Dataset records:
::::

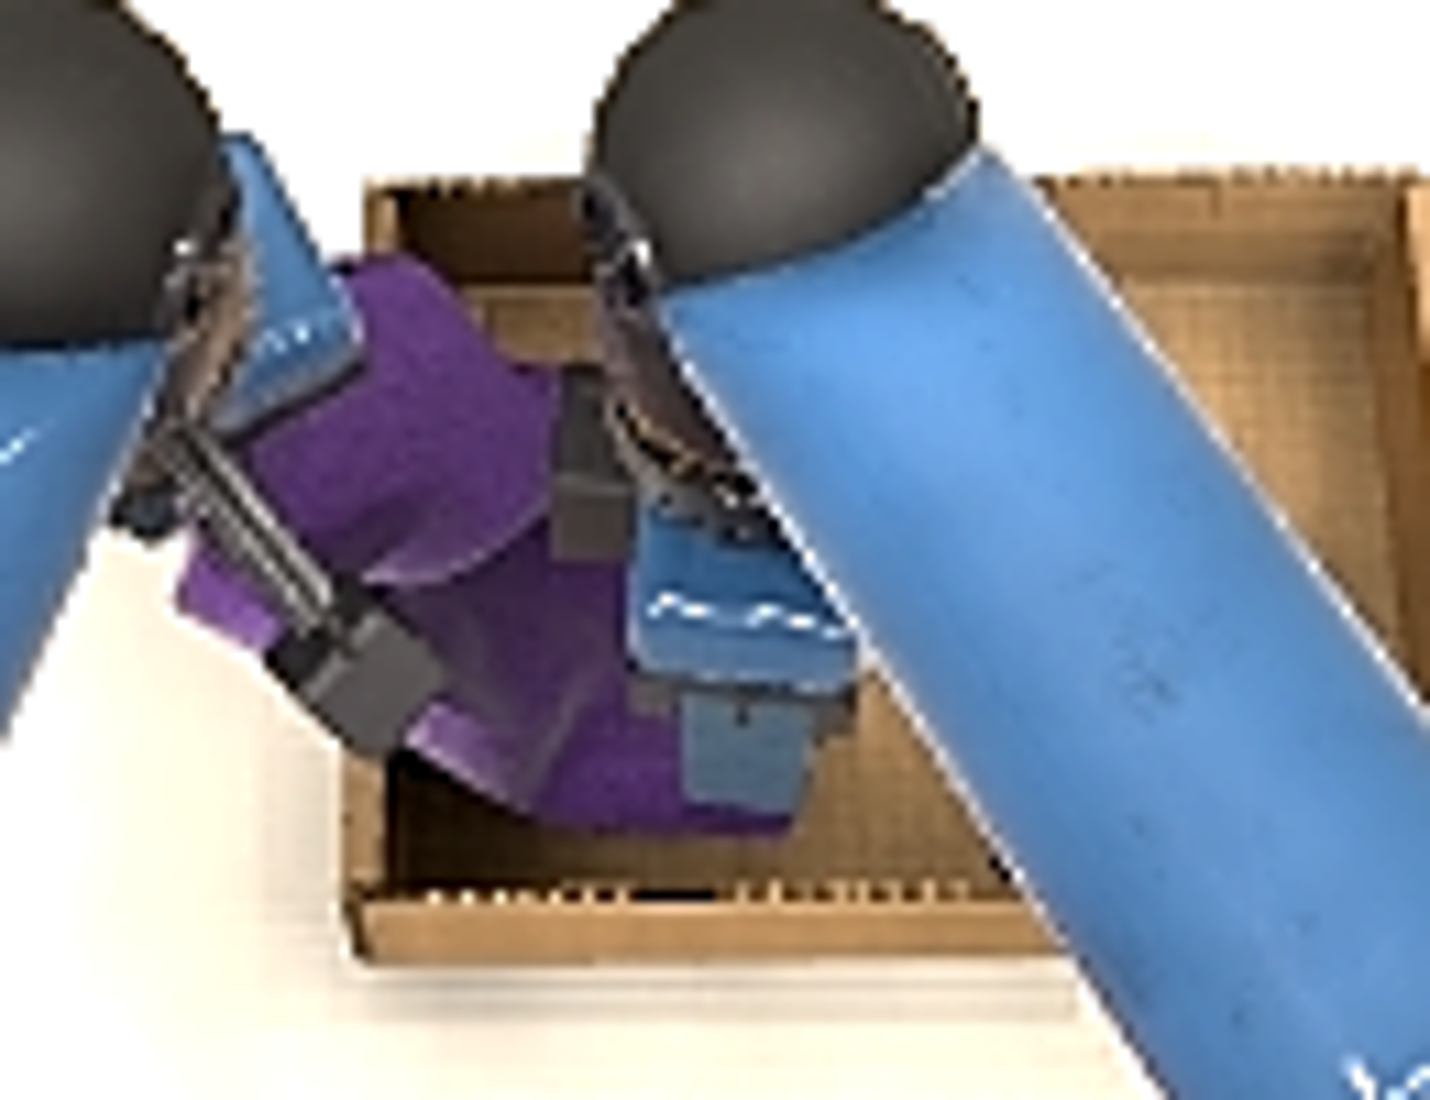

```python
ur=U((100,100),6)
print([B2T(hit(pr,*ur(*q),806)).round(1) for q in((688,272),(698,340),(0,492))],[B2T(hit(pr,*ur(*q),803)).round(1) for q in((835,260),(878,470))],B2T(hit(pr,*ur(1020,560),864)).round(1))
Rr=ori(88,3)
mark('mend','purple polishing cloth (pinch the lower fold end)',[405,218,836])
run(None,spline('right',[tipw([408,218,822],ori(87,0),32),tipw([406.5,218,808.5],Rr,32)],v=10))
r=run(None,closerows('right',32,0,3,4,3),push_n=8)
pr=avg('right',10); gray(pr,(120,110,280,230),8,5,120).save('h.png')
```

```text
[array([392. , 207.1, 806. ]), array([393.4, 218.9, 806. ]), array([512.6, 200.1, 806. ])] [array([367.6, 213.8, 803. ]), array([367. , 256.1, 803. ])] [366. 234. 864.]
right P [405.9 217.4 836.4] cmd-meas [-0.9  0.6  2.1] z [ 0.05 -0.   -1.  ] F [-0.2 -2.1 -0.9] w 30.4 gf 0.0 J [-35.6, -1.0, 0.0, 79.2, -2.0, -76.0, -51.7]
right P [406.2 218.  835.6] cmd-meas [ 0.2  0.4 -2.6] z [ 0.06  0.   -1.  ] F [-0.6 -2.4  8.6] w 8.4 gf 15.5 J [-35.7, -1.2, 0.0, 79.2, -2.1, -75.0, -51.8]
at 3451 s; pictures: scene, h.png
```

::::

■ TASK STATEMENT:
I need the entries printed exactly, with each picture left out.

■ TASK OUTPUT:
```python
ur=U((100,100),6)
print([B2T(hit(pr,*ur(*q),806)).round(1) for q in((688,272),(698,340),(0,492))],[B2T(hit(pr,*ur(*q),803)).round(1) for q in((835,260),(878,470))],B2T(hit(pr,*ur(1020,560),864)).round(1))
Rr=ori(88,3)
mark('mend','purple polishing cloth (pinch the lower fold end)',[405,218,836])
run(None,spline('right',[tipw([408,218,822],ori(87,0),32),tipw([406.5,218,808.5],Rr,32)],v=10))
r=run(None,closerows('right',32,0,3,4,3),push_n=8)
pr=avg('right',10); gray(pr,(120,110,280,230),8,5,120).save('h.png')
```

```text
[array([392. , 207.1, 806. ]), array([393.4, 218.9, 806. ]), array([512.6, 200.1, 806. ])] [array([367.6, 213.8, 803. ]), array([367. , 256.1, 803. ])] [366. 234. 864.]
right P [405.9 217.4 836.4] cmd-meas [-0.9  0.6  2.1] z [ 0.05 -0.   -1.  ] F [-0.2 -2.1 -0.9] w 30.4 gf 0.0 J [-35.6, -1.0, 0.0, 79.2, -2.0, -76.0, -51.7]
right P [406.2 218.  835.6] cmd-meas [ 0.2  0.4 -2.6] z [ 0.06  0.   -1.  ] F [-0.6 -2.4  8.6] w 8.4 gf 15.5 J [-35.7, -1.2, 0.0, 79.2, -2.1, -75.0, -51.8]
at 3451 s; pictures: scene, h.png
```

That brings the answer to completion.